Here’s a poem my son sent me.

Amy Carmichael was born in Millisle, Northern Ireland in 1867.  She had a remarkable life and served as a missionary in India for over 55 years!  We showed a movie of her life in Newtownbreda a few months ago.  Among her many talents she was also a thought-provoking poet on the subject of suffering for the cause of Christ.

Consider this one.  It touches on the subject of “no pain; no gain”  The servants of Christ will be scarred and marked.  It was the case with our Saviour and “It is the way the Master went; Should not his servants tread it still”

No Scar 

Hast thou no scar?
No hidden scar on foot, or side, or hand?
I hear thee sung as mighty in the land,
I hear them hail thy bright ascendant star,
Hast thou no scar?


Hast thou no wound?
Yet I was wounded by the archers, spent,
Leaned Me against a tree to die; and rent
By ravening beasts that compassed Me, I swooned:
Hast thou no wound?


No wound, no scar?
Yet, as the Master shall the servant be,
And, pierced are the feet that follow Me;
But thine are whole: can he have followed far
Who has no wound nor scar?


11 December 2012

1 comment:

  1. I think of Jacob and his two big encounters with God.
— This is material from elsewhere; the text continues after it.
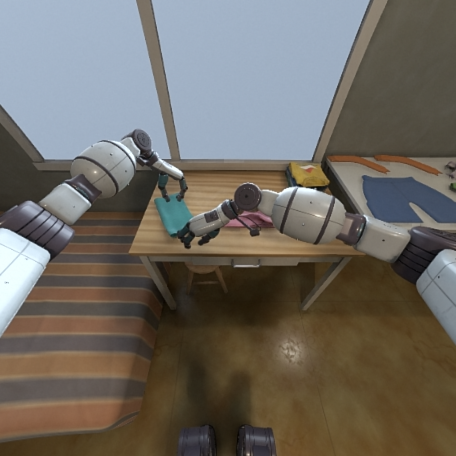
At the first (Bethel), Jacob calls the shots and has the audacity to say to God, “If God will be with me and will watch over me on this journey I am taking and will give me food to eat and clothes to wear so that I return safely to my father’s house, then the Lord will be my God..." Does Jacob sound arrogant and unbroken here?

    Then he has a second encounter at Jabbok and the sense is Jacob clinging to God, vulnerable, desiring His blessing. After that encounter, Jacob is changed, scarred, injured, limping - but with a new name and, I assume, a new heart.